City of Big Shoulders

I lived in Chicago for a dozen years, but that was a decade ago. Lots has changed, I noticed as I moved around the city today. The 2012 murder rate gets the news attention, of course, but my view was a longer one as I compared memories to current realities.

Some changes are depressing, as reflected on Printer’s Row (Dearborn Street between Harrison and Congress). In the last century, when the large Chicago printers succumbed to new technology, their multi-floor press factories were replaced by antique stores, independent booksellers and small pubs. None remain, now replaced in their turn by chain stores catering the the student population in the area.

Many areas, though, have gone through a wonderful transition. In the same area as Printer’s Row, on the other side of the University of Illinois at Chicago, Little Italy continues to become very trendy in a lasting, tasteful way. The apartments look appealing, and core restaurants of Tuscany and Rosebud have offspring throughout the city.

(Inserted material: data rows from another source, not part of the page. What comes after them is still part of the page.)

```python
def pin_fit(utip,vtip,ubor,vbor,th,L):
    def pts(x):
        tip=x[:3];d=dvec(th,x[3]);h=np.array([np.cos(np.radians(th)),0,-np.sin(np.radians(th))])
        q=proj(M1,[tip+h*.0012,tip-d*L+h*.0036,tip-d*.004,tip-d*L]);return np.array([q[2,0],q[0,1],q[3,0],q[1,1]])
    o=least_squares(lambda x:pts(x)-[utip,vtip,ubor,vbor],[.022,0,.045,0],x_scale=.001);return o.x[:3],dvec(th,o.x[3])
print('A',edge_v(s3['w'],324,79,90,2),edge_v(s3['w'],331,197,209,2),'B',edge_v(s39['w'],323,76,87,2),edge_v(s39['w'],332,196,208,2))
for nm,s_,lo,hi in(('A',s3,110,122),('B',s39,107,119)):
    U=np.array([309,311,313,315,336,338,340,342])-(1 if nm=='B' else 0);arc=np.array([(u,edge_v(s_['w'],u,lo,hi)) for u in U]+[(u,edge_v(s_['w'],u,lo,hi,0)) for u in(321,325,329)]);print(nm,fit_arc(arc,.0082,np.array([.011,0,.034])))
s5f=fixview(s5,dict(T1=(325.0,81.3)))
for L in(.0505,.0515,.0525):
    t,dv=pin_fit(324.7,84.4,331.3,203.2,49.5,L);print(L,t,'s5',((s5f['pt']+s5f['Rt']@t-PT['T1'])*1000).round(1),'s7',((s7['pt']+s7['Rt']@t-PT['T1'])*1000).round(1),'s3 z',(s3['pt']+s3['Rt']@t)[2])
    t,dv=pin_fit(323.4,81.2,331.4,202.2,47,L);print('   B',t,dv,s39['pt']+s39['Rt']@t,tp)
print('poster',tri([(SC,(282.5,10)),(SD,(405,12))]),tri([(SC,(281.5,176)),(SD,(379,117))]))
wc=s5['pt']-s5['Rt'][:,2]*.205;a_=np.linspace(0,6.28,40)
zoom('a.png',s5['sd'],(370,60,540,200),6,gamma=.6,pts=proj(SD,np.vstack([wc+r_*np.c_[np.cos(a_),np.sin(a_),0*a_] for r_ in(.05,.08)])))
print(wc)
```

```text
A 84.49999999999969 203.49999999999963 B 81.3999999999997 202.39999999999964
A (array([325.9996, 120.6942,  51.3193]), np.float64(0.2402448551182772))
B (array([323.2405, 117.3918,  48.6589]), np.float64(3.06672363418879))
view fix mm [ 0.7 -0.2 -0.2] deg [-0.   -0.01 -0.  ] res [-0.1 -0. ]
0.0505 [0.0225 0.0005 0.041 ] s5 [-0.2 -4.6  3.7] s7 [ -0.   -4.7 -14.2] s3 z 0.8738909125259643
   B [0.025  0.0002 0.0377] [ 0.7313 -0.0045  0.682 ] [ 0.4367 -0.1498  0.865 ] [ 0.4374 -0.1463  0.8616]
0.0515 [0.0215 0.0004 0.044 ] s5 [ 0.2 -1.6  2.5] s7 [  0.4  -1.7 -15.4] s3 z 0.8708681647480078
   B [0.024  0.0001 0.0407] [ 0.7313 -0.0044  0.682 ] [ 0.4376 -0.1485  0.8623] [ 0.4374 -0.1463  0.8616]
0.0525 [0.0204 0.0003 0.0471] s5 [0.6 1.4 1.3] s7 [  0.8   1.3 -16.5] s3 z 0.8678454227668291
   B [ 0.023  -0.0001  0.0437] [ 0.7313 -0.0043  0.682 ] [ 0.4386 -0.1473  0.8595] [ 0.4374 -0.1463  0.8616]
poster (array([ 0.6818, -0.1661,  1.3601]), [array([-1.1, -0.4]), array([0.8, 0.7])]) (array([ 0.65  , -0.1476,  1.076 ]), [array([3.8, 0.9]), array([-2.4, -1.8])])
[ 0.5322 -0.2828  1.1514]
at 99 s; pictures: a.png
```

The Daley’s were no strangers to the use of eminent domain, but the results are inarguable. Millennium Park provides a space that Grant Park never achieved on its own, and I’m looking forward to what has become of Meigs Field, the corporate airstrip on Northerly Island that is now the locale for a concert venue I’ll be visiting tomorrow night (that’s a blog teaser, assuming you don’t have internet service).

Some things should never change, and the famous Chicago Italian beef sandwich has not (I had the sausage beef combo, with hot peppers, for lunch). I still look for the Vienna Beef logo when I come into Chicago!